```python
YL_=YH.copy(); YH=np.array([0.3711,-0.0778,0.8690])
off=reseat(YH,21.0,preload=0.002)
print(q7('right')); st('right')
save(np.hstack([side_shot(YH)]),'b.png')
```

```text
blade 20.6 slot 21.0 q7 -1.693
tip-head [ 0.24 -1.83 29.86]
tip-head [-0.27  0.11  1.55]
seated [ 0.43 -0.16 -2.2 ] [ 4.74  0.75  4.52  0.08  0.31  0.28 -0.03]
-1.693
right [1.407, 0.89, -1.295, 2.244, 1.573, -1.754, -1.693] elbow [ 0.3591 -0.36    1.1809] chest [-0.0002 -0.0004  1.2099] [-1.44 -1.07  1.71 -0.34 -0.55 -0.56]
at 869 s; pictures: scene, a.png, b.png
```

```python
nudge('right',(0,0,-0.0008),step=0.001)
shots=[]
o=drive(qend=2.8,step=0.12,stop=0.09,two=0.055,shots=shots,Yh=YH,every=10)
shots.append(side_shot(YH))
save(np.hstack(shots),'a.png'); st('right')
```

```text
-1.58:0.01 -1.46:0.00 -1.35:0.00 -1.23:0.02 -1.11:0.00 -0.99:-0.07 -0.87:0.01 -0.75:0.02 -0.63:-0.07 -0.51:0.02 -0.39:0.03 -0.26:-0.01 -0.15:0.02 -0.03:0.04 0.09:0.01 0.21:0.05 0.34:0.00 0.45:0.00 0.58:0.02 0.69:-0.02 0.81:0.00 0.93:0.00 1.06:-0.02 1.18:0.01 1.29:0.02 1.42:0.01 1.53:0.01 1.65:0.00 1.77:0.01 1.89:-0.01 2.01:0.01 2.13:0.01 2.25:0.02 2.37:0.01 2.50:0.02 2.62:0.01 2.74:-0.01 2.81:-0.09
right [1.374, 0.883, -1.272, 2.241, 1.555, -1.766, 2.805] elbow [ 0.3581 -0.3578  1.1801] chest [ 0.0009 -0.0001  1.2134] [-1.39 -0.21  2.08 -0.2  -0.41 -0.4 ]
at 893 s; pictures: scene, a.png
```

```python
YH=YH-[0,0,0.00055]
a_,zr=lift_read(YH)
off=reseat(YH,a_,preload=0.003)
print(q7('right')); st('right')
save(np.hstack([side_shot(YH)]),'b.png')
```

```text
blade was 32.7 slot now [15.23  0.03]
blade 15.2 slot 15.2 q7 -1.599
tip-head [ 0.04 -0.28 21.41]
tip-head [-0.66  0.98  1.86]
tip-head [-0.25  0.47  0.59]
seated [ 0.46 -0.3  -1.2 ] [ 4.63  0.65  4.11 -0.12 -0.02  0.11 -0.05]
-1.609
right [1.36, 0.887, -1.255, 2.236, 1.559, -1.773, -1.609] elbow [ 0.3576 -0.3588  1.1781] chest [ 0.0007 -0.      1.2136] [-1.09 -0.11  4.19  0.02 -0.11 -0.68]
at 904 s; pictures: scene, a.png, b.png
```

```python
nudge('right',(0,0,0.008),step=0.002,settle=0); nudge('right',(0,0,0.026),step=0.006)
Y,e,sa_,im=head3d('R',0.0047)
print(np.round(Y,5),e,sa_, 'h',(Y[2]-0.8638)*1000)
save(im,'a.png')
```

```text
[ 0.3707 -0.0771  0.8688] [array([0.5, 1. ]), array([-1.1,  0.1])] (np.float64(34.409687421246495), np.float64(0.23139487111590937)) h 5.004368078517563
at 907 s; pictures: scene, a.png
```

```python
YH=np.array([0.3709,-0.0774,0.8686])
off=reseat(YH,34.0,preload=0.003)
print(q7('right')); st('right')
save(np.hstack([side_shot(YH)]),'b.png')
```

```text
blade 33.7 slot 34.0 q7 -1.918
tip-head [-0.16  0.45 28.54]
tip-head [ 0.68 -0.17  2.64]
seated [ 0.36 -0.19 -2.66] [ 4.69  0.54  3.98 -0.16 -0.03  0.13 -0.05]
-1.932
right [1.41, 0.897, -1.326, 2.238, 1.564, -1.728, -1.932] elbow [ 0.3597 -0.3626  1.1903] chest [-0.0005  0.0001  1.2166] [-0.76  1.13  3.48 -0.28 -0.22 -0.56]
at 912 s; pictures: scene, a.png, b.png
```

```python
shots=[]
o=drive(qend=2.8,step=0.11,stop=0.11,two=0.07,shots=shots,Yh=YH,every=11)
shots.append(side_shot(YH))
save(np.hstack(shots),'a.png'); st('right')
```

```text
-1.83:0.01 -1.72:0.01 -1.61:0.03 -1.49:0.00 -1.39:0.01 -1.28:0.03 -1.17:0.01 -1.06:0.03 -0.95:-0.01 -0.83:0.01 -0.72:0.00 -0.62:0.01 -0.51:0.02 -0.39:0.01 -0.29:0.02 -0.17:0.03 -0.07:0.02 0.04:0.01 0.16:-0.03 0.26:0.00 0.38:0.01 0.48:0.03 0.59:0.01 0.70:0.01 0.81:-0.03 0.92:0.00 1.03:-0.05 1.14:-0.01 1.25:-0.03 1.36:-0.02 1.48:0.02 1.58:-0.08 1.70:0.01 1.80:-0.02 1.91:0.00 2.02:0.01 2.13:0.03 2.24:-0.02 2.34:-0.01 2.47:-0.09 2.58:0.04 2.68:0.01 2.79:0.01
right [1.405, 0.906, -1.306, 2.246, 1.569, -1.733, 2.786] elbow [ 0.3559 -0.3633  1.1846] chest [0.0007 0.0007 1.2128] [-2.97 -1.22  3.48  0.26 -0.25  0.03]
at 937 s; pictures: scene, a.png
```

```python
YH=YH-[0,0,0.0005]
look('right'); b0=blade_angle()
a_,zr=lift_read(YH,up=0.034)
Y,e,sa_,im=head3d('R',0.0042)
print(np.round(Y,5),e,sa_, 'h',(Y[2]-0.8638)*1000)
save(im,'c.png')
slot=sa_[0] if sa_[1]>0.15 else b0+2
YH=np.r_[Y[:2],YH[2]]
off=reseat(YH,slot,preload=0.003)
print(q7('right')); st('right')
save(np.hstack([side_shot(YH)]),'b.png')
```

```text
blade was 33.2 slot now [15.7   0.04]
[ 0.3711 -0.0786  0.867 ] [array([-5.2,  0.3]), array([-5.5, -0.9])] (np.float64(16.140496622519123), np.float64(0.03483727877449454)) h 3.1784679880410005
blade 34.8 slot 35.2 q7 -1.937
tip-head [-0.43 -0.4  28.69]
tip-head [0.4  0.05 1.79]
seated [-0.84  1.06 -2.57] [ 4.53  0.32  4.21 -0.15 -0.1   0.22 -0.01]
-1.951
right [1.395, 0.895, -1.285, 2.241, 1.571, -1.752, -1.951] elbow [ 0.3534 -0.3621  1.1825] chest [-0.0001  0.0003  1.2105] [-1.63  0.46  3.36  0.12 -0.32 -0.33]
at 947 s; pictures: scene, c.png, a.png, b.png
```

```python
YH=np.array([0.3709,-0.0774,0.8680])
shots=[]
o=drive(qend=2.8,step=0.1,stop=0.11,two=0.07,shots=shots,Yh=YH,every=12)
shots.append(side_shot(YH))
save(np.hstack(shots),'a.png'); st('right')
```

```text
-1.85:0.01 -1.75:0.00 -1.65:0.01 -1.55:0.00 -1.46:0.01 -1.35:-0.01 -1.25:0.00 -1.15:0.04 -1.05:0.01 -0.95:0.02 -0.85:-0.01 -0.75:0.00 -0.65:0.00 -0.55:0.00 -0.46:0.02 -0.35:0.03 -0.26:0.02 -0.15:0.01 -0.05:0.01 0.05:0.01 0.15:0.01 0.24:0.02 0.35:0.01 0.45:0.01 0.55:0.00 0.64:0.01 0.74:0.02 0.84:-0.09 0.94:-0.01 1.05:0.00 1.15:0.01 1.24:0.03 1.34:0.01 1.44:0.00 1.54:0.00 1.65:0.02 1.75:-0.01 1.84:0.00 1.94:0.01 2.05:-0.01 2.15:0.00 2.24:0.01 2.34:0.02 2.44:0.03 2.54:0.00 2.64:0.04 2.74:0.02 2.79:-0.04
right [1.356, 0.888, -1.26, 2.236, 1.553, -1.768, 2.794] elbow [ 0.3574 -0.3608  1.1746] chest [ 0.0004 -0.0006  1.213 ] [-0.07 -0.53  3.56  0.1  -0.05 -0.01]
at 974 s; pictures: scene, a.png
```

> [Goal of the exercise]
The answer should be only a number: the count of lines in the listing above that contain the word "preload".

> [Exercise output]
4